Small bugfixes to SoftMax was also fixed - SoftMax no longer cause a race condition.

v0.9.15

3 years ago

When vectors were broadcast with a repeat of 1, one of the values is accidentally zero'd. This leaves very strange artifacts in neural networks.

This has now been fixed

v0.9.14

3 years ago

With the release of gorgonia.org/[email protected], the tensor now supports complex numbers as well

v0.9.13

3 years ago

This references GoMachine's new implementation.

v0.9.12

3 years ago

The Upsample2D operator has been added by @cpllbstr . It is similar to the operator in PyTorch: https://pytorch.org/docs/master/generated/torch.nn.Upsample.html

v0.9.11

3 years ago

Due to the great work by @wzzhu, shape inference is now a bit more robust.
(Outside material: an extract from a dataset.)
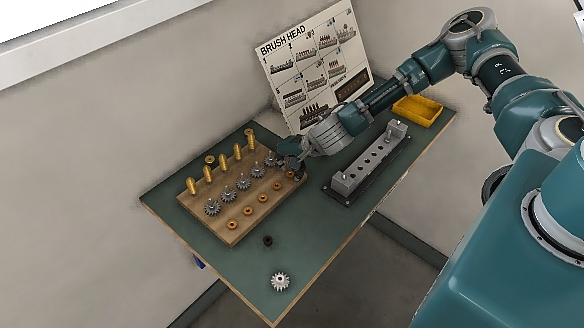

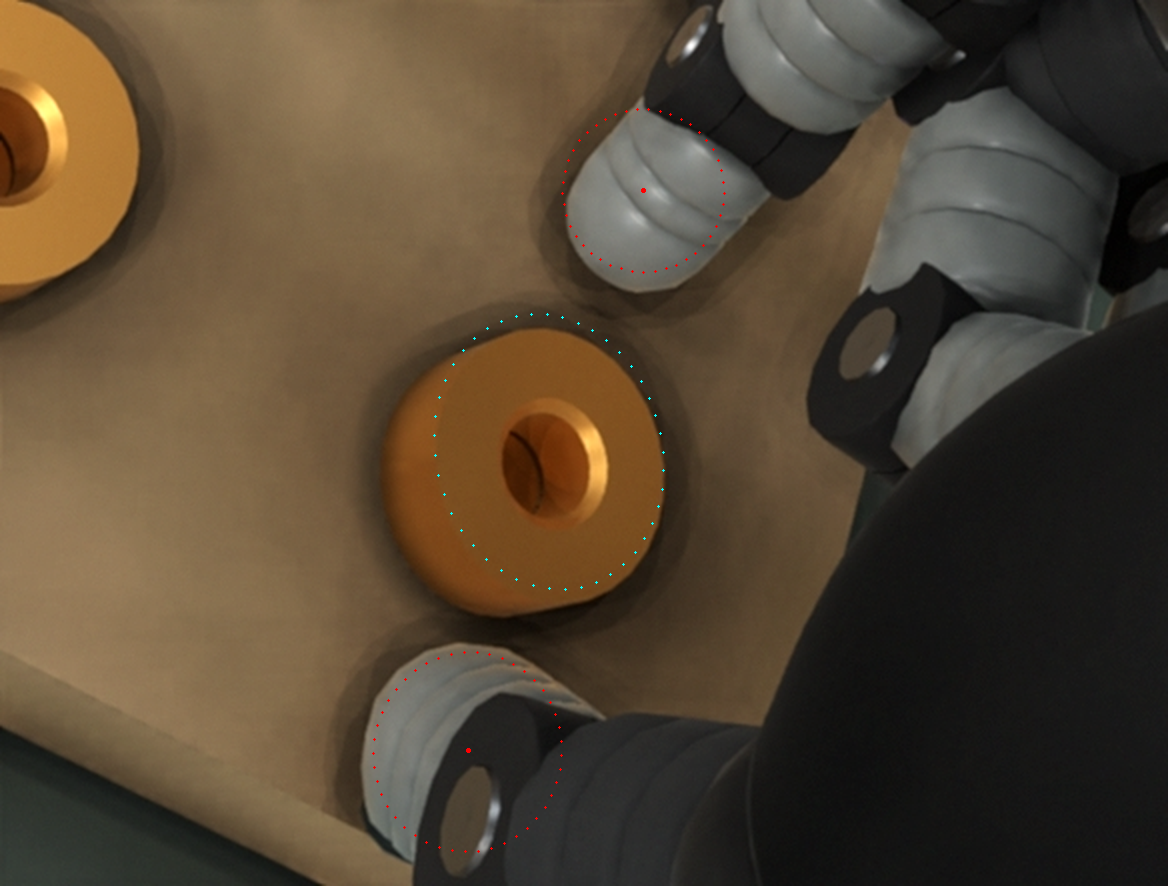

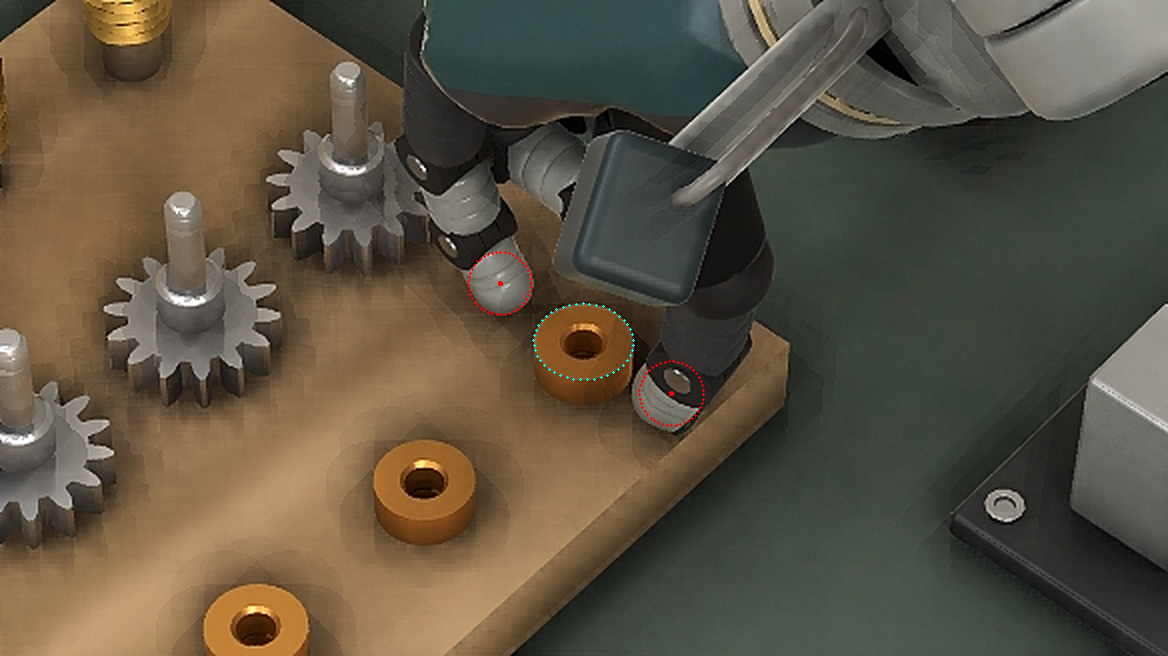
It goes back to the original Gorgonia understanding of shapes - where reductions do not aggressively squeeze the dimensions.

v0.9.10

4 years ago

In the previous version, the repeatOp was a compound operation. It had this function signature effectively: func repeat(a, nTimes *Node, axes ...int). So you could do something like repeat(a, 300, 1, 2, 3) in which a gets repeated 300 times across axes 1, 2 and 3.

This has been deoptimized such that it's effectively func repeat(a, repeat *Node, axis int). The reason for this deoptimization is because upon further analyses of what the function actually does, it simply calls tensor.Repeat many times. This causes many new tensors to be allocated. But the whole point of symbolic operations is so that we may preallocate ahead of time.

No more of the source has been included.